В другом его полотне «Олимпия» (Лувр, 1863) представлена лежащая раздетая женщина, рядом с ней чернокожая служанка с пышным букетом в руках и черный кот. В этой картине особенно поражало, что вульгарная, некрасивая женщина возлежала на пышном ложе, как на алтаре, и что ее неприглядность претворялась в совершенную красочную гармонию. Это были цветы искусства, пахучие и ядовитые, как цветы зла.

В «Завтраке на траве» и «Олимпии» Мане провозглашает и с наибольшей заостренностью выражает новые художественные идеалы. Главные его силы были посвящены бездумному изображению быта современного общества. В Западной Европе XIX века не было другого художника, который бы, как Мане, умел превратить все увиденное в каждодневности буржуазного быта в игру красок.
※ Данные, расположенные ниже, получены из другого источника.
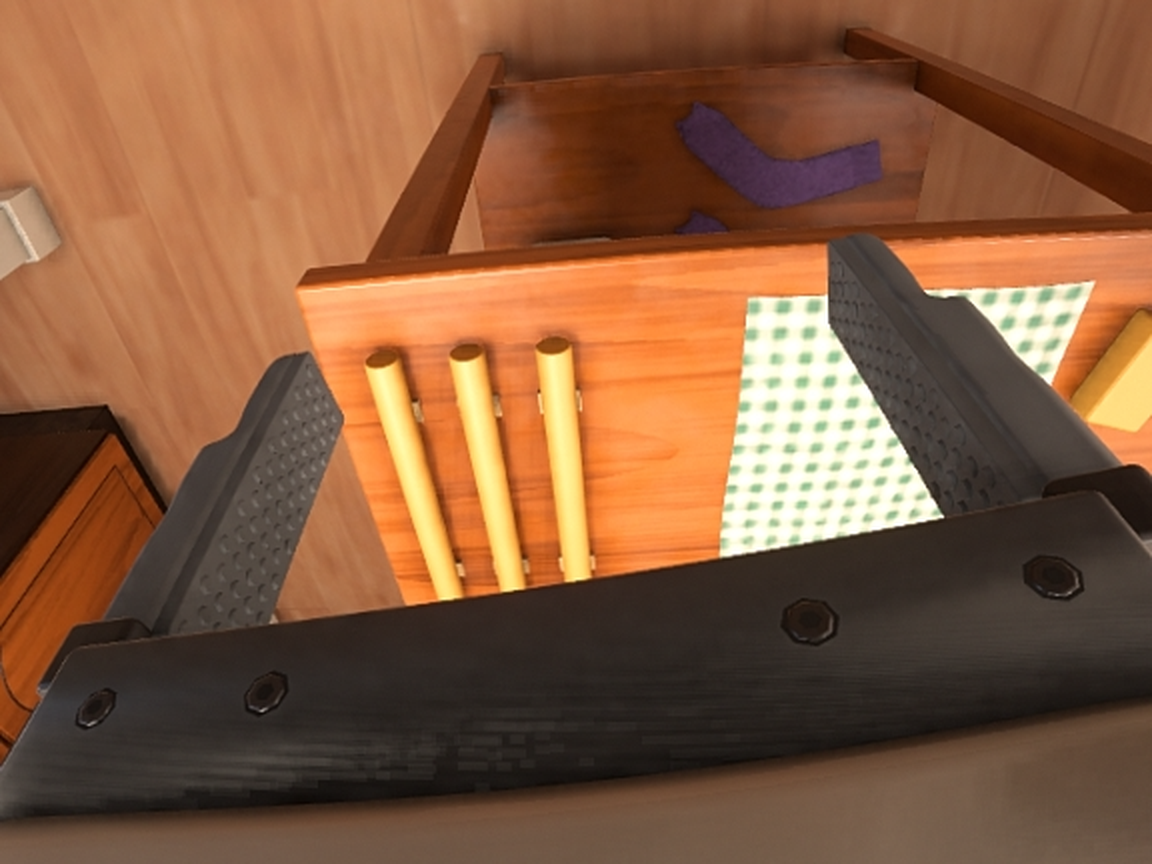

Он показывает праздник в парке Тюильри с развешанными на деревьях фонариками и весело отплясывающими парами в пестрых полосатых платьях (Лондон, 1860–1863); кафе, где толстощекая служанка торопливо разносит стопки, пока на сцене кривляются певички (Лондон, 1877); бар, где за стойкой, уставленной ликерами, миловидная продавщица выслушивает заказ посетителя (Лондон, 1880–1882); шумные парижские бульвары и ярко освещенную пристань с суетливой толпой и пускающим дым пароходом (сценку, напоминающую начало «Сентиментального воспитания» Флобера); пишет среди речной глади на лодке молодую пару: она в соломенной шляпе, он в рубашке с засученными рукавами; пишет многолюдное общество за игрой в крокет и в тенистом саду — объяснение элегантной дамы с мужчиной (Берлин, 1876–1879).


41. Эдуард Мане. У отца Латюиля.1879 г. Турнэ, Музей.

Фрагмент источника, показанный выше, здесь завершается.